A lower court and an appellate court disagreed that Johnson had a valid claim and threw the whole case out. And so his lawyers -- invoking the Glossip case -- went to the Supreme Court, asking it to clarify what exactly inmates must do to have standing to bring "method-of-execution" lawsuits. What they want to know, in other words, is how inmates can avoid getting thrown out of court before formal litigation over these issues even begin.

Johnson's lawyers also asked the court the bottom-line question: whether it violates the Eighth Amendment to execute someone when there's a real risk of “uncontrollable seizures."

But they weren't done raising constitutional concerns. In a separate appeal to the justices, Johnson’s lawyers also brought to their attention the "difficult subject" of intellectual disability -- a matter the Supreme Court has confronted a number of times in the context of the death penalty.

Relying in large part in the court's landmark Atkins v. Virginia case, the lawyers said the jurors who voted for a death sentence failed to account for the clinical "hallmarks of an intellectually disabled person" -- very low IQ scores, a history of special education classes, reading comprehension at a young child's level and a "horrific upbringing," among other factors.

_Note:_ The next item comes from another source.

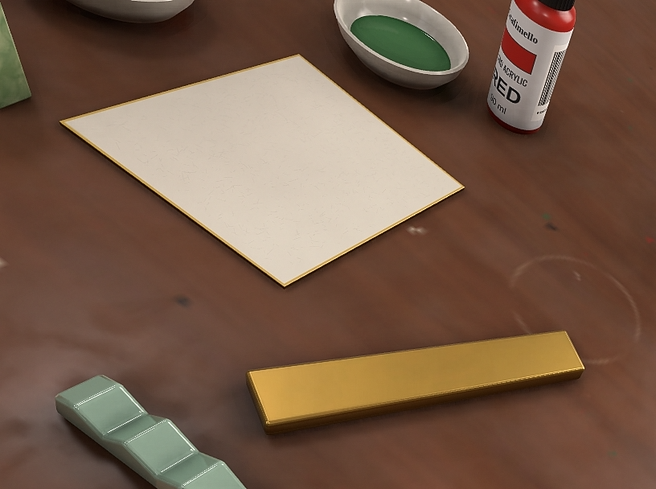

Because of that oversight, the lawyers are now arguing before the Supreme Court that Johnson should be granted a hearing before a new jury to establish his "subaverage intellectual functioning." Anything less, they said, would violate the Constitution and prior decisions of the court.

The court hasn’t yet ruled whether to formally accept either of Johnson’s substantive challenges. But at least with respect to Missouri's drug protocol, it did agree that halting his execution would be appropriate while the appeals process runs its course.

Interestingly, no justices felt strongly enough about the case to dissent from Tuesday’s order -- presumably because their decision in Glossip is very recent and they have an interest in seeing how it plays out in the lower courts. It’s a wait-and-see game.

Perhaps in granting this temporary reprieve to Johnson, the Supreme Court is showing that it has learned the real lesson of the Glossip case: that the administration of capital punishment in the states is deeply dysfunctional, and that it pays to let all the real facts about the dysfunction come out before deciding whether to allow an execution to proceed.